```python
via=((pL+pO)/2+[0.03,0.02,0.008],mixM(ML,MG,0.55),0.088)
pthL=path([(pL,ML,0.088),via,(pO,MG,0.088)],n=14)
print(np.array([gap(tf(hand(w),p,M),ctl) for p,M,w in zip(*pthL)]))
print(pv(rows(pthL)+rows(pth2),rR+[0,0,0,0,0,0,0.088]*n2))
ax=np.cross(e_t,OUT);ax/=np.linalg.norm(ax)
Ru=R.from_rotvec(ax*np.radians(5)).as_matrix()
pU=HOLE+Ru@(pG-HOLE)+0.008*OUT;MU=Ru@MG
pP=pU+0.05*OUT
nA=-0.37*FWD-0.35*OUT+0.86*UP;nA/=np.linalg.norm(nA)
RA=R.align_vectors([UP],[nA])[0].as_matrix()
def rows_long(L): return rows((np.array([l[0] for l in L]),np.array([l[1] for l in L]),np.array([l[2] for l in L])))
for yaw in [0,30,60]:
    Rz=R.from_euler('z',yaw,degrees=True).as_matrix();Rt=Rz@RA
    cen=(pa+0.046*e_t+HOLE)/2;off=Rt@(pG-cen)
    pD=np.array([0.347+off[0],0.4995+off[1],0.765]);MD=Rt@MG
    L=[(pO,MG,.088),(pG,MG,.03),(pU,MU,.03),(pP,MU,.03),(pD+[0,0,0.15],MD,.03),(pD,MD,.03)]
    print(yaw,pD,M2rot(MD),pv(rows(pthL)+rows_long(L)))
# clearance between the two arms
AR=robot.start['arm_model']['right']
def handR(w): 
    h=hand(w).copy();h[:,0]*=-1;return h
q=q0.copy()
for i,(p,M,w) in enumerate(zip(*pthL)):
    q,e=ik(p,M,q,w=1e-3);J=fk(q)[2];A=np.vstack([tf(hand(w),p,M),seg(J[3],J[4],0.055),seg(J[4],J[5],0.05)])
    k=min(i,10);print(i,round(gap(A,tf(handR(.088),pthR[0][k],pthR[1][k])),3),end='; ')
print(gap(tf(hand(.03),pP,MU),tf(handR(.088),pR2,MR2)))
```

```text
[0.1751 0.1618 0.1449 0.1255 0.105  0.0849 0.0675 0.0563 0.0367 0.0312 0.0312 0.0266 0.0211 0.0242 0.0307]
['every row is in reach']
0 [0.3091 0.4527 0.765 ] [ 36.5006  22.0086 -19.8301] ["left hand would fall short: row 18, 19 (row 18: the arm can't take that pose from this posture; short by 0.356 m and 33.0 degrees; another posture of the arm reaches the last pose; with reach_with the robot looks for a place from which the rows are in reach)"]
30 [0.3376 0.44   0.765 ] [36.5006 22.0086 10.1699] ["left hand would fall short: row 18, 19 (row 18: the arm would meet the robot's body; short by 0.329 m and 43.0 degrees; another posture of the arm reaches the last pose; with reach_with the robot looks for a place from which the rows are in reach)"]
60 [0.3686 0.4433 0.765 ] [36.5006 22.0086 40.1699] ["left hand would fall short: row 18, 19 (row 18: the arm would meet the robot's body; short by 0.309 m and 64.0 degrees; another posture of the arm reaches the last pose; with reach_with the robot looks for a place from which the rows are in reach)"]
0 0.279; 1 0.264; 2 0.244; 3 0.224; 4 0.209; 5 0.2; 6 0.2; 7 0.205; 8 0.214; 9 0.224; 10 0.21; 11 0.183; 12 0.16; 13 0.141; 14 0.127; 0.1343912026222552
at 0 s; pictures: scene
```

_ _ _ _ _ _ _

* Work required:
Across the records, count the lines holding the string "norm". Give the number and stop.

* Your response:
2